Warten auf eine UN-Entscheidung

Anti-Gaddafi Demonstranten fordern Flugverbotszone über Libyen in Bengasi (Foto: dapd)
Hoffen auf ein Flugverbot: Gaddafi-Gegner in BengasiBild: dapd

Nach wochenlangen Verhandlungen um ein Flugverbot über Libyen will der Sicherheitsrat der Vereinten Nationen am Donnerstag eine Entscheidung fällen. Dabei sollen die Mitglieder über einen entsprechenden Resolutionsentwurf abstimmen. Damit könnte die Staatengemeinschaft Luftangriffe der libyschen Regierungstruppen auf Rebellen und Zivilisten verhindern.

Ob eine Entscheidung zustande kommt, ist jedoch noch völlig offen. Die 15 Mitglieder des höchsten UN-Gremiums, vor allem die fünf Veto-Mächte, sind sich uneins: Frankreich und Großbritannien befürworten eine militärische Intervention, die USA zögern. China und Russland sind gegen ein internationales Eingreifen und könnten ihr Veto einlegen.

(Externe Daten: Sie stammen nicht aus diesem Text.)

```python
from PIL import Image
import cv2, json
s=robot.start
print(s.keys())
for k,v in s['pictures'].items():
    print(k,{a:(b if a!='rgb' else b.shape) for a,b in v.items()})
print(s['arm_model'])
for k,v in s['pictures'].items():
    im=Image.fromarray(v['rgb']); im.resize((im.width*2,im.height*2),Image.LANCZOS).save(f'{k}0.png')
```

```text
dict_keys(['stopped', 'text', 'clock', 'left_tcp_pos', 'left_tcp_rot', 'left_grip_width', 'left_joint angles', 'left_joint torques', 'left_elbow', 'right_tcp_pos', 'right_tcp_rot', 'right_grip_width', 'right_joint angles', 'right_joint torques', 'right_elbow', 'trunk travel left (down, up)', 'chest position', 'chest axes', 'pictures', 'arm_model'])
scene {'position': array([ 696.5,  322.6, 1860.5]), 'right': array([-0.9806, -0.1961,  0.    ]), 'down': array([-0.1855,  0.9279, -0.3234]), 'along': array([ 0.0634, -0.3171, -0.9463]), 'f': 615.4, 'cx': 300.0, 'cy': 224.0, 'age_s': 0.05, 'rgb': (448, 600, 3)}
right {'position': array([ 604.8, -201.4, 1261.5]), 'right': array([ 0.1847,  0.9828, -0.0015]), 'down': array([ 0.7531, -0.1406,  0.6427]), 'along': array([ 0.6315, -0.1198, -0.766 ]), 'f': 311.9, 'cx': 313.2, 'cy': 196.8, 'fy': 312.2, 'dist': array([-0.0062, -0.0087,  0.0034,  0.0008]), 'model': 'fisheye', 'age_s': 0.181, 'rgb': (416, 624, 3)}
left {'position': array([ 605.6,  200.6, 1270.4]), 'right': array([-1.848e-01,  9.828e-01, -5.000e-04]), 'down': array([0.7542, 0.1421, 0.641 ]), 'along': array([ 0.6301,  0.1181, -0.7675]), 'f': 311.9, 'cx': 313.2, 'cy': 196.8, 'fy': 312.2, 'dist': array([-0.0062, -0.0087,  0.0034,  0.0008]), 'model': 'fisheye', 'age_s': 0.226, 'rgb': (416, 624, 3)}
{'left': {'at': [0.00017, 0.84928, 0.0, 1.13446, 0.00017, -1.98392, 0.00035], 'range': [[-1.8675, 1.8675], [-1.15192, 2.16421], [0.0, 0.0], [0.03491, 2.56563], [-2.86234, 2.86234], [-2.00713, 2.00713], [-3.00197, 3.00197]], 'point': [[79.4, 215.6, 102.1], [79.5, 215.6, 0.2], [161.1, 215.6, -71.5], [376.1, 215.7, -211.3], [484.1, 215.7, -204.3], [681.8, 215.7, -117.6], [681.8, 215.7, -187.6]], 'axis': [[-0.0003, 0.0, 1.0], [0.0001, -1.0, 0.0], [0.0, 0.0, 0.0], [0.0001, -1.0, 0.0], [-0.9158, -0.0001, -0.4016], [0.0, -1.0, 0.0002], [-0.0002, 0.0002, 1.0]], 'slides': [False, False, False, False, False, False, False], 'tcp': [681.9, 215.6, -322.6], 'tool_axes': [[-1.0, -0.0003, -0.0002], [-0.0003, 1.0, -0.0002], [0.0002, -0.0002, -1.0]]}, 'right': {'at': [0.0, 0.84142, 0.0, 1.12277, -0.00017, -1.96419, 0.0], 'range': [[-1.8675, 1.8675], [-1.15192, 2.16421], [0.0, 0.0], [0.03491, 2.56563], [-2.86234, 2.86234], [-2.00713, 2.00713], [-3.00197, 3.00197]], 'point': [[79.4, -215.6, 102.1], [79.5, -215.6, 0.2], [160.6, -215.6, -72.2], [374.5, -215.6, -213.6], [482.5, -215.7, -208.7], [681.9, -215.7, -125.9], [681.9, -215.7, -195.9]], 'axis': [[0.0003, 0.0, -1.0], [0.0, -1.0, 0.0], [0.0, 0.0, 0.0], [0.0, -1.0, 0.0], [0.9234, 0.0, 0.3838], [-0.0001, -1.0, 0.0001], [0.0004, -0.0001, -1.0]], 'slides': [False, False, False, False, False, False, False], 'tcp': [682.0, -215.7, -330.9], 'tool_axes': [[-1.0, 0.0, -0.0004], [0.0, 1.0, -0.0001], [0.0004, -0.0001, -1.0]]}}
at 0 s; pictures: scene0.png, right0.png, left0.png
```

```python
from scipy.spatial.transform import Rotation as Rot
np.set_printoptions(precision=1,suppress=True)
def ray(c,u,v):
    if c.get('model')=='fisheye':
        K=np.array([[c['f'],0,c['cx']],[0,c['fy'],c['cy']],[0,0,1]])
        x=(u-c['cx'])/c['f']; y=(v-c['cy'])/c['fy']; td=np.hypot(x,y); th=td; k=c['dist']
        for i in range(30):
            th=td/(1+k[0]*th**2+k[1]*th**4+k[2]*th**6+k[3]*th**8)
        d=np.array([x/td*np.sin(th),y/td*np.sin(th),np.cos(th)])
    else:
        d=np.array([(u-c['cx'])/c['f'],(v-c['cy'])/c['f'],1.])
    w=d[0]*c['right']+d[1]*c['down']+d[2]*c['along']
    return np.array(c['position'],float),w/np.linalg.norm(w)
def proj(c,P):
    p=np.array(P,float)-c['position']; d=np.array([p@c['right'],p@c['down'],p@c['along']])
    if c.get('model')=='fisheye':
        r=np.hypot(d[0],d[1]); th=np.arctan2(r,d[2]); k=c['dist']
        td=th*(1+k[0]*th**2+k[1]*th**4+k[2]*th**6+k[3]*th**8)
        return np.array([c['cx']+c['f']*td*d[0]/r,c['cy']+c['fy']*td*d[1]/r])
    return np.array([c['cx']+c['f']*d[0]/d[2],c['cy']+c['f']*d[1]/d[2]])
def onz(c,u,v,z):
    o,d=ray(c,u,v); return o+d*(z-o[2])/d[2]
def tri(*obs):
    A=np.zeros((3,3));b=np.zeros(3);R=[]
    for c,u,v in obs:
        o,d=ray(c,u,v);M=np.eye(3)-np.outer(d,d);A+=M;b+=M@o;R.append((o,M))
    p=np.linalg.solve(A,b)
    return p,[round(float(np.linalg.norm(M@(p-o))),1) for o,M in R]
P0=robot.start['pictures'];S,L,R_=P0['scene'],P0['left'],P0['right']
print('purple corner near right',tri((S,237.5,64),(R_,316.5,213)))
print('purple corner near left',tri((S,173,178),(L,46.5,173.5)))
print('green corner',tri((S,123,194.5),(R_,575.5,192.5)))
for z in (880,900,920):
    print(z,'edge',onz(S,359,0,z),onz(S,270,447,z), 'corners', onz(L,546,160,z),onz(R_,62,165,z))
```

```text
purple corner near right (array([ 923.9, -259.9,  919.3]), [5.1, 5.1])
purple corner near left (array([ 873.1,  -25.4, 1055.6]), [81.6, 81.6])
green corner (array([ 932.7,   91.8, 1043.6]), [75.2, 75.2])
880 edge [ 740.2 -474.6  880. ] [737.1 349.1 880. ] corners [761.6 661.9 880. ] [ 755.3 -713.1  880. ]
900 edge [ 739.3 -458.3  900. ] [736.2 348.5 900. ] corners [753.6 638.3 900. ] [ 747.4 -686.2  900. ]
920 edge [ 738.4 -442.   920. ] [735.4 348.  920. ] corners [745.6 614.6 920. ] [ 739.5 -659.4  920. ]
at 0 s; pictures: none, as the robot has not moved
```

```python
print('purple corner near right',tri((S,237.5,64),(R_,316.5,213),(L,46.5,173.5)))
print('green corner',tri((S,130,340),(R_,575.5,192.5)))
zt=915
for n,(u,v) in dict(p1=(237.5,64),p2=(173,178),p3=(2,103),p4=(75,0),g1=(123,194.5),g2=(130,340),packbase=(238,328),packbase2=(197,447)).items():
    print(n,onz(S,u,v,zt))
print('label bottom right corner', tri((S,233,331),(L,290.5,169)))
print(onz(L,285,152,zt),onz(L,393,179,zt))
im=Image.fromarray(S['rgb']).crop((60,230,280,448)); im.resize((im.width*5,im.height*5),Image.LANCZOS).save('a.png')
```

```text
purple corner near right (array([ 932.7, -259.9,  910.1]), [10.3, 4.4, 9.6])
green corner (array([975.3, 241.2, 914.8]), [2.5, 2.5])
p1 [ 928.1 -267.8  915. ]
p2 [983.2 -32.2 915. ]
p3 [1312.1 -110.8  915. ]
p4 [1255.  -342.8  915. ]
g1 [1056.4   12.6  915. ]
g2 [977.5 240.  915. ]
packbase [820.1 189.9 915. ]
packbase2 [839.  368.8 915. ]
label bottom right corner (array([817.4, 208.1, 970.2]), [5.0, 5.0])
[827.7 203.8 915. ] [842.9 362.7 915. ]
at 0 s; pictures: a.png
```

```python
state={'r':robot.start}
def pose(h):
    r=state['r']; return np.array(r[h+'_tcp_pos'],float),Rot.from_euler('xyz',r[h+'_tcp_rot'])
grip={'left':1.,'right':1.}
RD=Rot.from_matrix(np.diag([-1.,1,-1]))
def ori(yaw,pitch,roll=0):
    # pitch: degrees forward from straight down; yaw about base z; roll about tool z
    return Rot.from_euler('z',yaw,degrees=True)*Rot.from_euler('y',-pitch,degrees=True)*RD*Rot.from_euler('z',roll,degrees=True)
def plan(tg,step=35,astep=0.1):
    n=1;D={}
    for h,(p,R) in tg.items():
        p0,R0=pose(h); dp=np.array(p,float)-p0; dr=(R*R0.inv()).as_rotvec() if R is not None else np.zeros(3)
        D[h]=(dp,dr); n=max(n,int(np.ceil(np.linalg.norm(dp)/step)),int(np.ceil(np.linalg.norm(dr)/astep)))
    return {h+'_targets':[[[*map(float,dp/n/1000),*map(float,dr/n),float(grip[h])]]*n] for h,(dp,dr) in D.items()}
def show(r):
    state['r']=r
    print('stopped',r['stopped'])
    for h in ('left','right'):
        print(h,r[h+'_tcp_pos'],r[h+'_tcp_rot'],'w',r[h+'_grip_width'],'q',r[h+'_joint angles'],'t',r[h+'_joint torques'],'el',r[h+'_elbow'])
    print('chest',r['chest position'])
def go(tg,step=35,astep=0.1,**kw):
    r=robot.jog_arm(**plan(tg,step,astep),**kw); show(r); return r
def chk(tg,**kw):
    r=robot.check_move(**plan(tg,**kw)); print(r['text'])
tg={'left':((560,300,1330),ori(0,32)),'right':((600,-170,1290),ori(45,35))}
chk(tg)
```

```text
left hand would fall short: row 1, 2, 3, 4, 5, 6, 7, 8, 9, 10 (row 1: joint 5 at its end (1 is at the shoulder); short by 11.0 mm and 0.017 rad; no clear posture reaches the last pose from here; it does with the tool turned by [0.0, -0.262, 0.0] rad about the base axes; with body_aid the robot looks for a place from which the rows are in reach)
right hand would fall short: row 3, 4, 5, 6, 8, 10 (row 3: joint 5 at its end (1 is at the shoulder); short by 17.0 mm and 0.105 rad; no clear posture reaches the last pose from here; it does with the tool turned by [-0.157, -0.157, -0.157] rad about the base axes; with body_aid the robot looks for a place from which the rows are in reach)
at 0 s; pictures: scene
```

Auch Deutschland, derzeit nicht-ständiges Mitglied im höchsten Sicherheitsgremium der UN, stellt sich gegen eine Flugverbotszone. "Ich will nicht, dass deutsche Soldaten in einen Krieg in Libyen verwickelt werden", bekräftigte Außenminister Guido Westerwelle (FDP) seine Haltung im Deutschlandfunk. Deutschland bleibe jedoch nicht tatenlos, sondern arbeite daran, den politischen Druck auf das Gaddafi-Regime durch harte Sanktionen zu erhöhen.

Die Arabische Liga befürwortet die Einrichtung einer Flugverbotszone. Der libanesische UN-Vertreter im Sicherheitsrat, Nawaf Salam, sagte, mehrere arabische Staaten seien bereit an der Durchsetzung der Maßnahme mitzuwirken.